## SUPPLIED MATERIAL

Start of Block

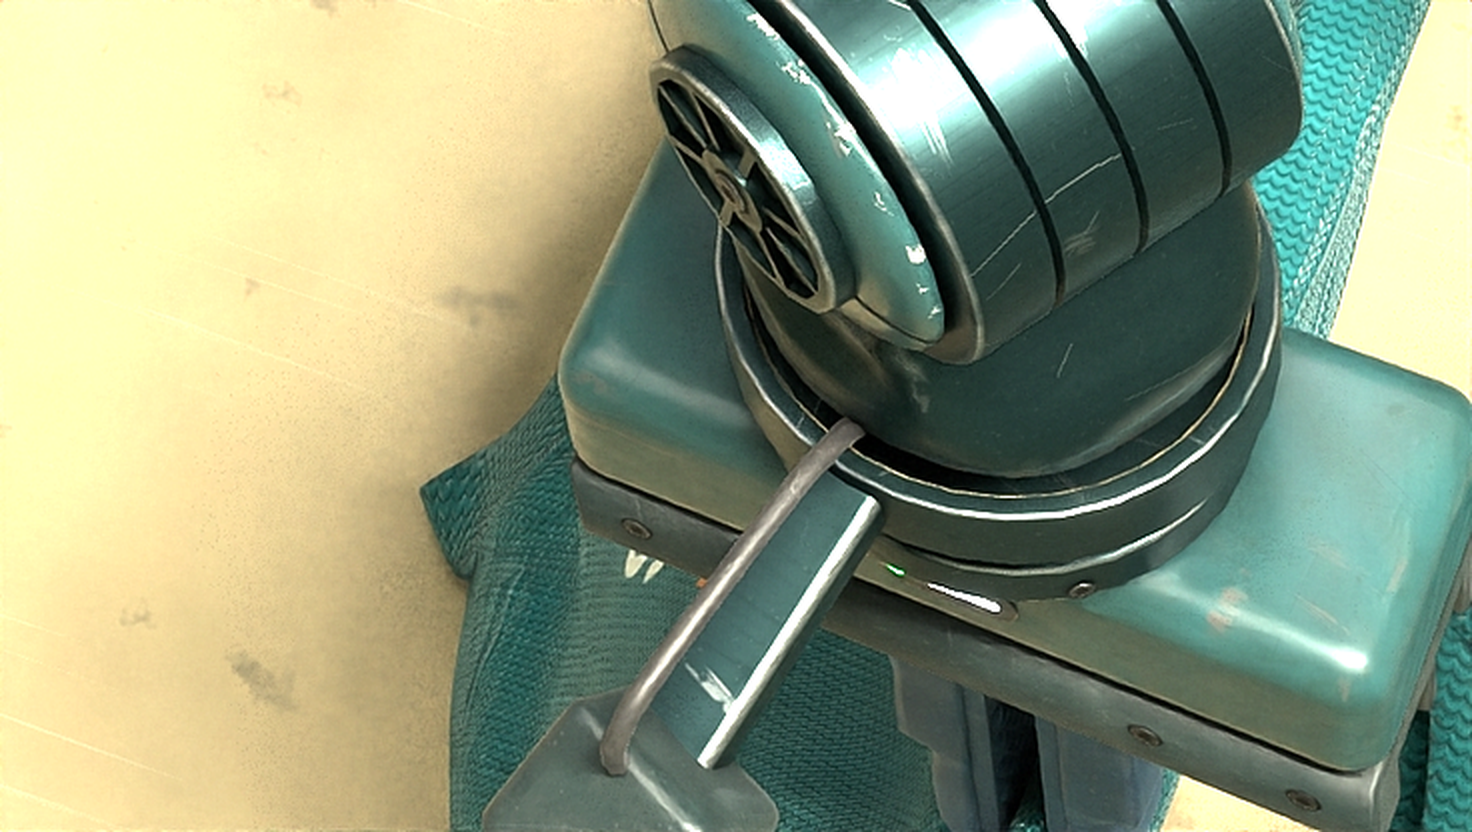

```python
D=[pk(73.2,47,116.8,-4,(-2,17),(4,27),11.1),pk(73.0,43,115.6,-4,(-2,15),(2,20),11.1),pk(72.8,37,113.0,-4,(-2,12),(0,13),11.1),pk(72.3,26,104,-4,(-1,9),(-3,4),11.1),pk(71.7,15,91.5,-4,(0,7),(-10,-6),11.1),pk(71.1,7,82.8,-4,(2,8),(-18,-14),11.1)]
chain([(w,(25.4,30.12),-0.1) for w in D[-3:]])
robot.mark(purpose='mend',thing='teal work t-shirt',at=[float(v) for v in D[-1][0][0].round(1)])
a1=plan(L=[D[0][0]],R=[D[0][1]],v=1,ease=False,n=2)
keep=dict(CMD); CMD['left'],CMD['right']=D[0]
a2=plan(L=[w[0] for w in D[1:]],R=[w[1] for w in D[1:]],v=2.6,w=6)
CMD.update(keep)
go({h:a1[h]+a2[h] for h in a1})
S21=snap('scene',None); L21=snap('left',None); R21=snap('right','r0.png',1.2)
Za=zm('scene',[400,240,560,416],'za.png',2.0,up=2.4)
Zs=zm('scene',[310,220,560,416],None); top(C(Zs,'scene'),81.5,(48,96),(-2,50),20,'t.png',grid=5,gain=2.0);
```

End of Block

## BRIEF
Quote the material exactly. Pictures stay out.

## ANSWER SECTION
```python
D=[pk(73.2,47,116.8,-4,(-2,17),(4,27),11.1),pk(73.0,43,115.6,-4,(-2,15),(2,20),11.1),pk(72.8,37,113.0,-4,(-2,12),(0,13),11.1),pk(72.3,26,104,-4,(-1,9),(-3,4),11.1),pk(71.7,15,91.5,-4,(0,7),(-10,-6),11.1),pk(71.1,7,82.8,-4,(2,8),(-18,-14),11.1)]
chain([(w,(25.4,30.12),-0.1) for w in D[-3:]])
robot.mark(purpose='mend',thing='teal work t-shirt',at=[float(v) for v in D[-1][0][0].round(1)])
a1=plan(L=[D[0][0]],R=[D[0][1]],v=1,ease=False,n=2)
keep=dict(CMD); CMD['left'],CMD['right']=D[0]
a2=plan(L=[w[0] for w in D[1:]],R=[w[1] for w in D[1:]],v=2.6,w=6)
CMD.update(keep)
go({h:a1[h]+a2[h] for h in a1})
S21=snap('scene',None); L21=snap('left',None); R21=snap('right','r0.png',1.2)
Za=zm('scene',[400,240,560,416],'za.png',2.0,up=2.4)
Zs=zm('scene',[310,220,560,416],None); top(C(Zs,'scene'),81.5,(48,96),(-2,50),20,'t.png',grid=5,gain=2.0);
```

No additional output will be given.